March 18th, 2009
Cramer held one of his mock contests tonight between Technical (TA)and Fundamental (FA) Analysis. In the TA corner this time was SII (Smith Industries) and he placed RIG (Transocean) in the FA corner. Now I get very excited when someone stages one of these “boxing matches”.
It reminds me of one he held on January 14, when he staged a match around the question of whether COP (ConocoPhillips) was then a good buy at 51.20. He claimed that “technicians are willing to give up on COP too easily when there are so many bullish reasons to like the stock” but fundamental analysis says that “COP is even more of a buy if it drops” to the support level technical analysts were looking at.
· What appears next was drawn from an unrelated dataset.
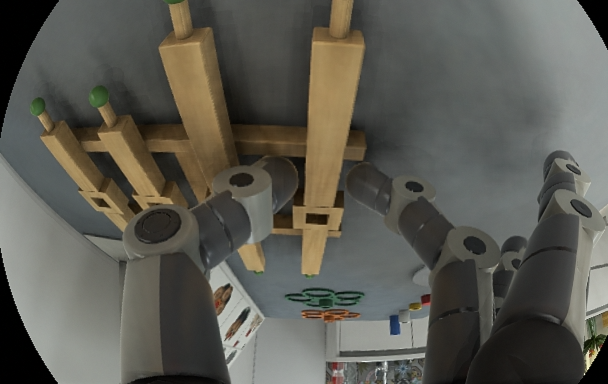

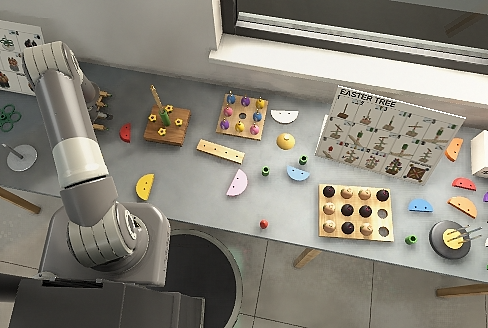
Today, COP closed at 37.60, down 27% in 9 short weeks. Cramer got his wish for COP to be a better buy and those who followed his recommendation suffered a whopping loss!
Tonight, back in the oil patch, Cramer said that even though TA people like SII, he preferred RIG and backed up his choice with what he claimed were strong fundamental reasons. His technician at theStreet.com, on the other hand, gave a more compelling OBV (On-Balance-Volume) track as the explanation for his choice of SII.
Regular readers are familiar with one of my favorite sayings (when it comes to the stock market, that is) that “50% of a stock’s price movement is attributable to the total market, 30% to the sector and only 20% to the stock itself.” I wanted to see the real story in this contest. How different were the charts of SII and RIG? More importantly, did other stocks in the Oil Industry Groups have similar charts?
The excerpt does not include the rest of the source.